The court was told on Friday the defendants had lodged a notice of motion to amend the defence case several years after it was first filed.
Defence barrister Lyndelle Barnett said Mr McLachlan’s legal team had consented to the additions aside from one aspect, revealed to be evidence from a new witness.
His barrister Kieran Smark SC told the court they would challenge whether it had been lodged too late in the proceedings and if it “should be allowed at all”.
“That person … is a new person,” he said.
Justice John Sackar set a date of October 22 for a hearing about the new evidence to determine whether it can be admitted in the trial.

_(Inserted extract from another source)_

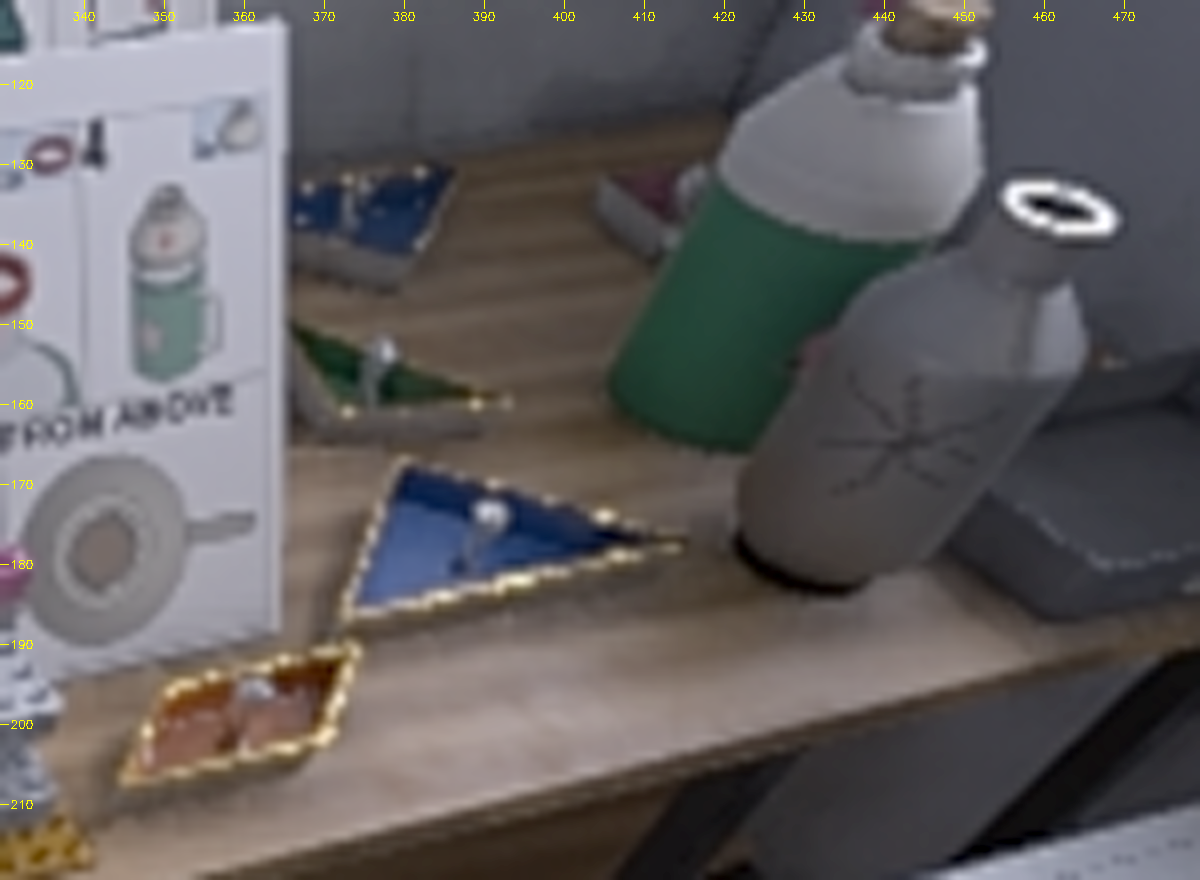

Justice Sackar also told the court the jury trial would not take place before April 2022 due to its estimated length.
The proceedings launched in 2018 were stayed the following year when Mr McLachlan was charged in Victoria with assaulting and indecently assaulting four women during the stage production.
He pleaded not guilty to and was acquitted of all charges at Melbourne Magistrates Court in 2020 and promptly restarted the defamation proceedings.
The man who made his name as a heart-throb on Neighbours in the 1980s has always vehemently denied the allegations against him.
“Frankly, they seem to be simple inventions, perhaps made for financial reasons, perhaps to gain notoriety,” he said in a 2018 statement.
“In either event, they are to the best of my knowledge utterly and entirely false.”
In an interview with Channel 7’s Spotlight program this year, McLachlan claimed journalists had been keen to uncover Australia’s answer to Harvey Weinstein and said he had been pushed to consider suicide.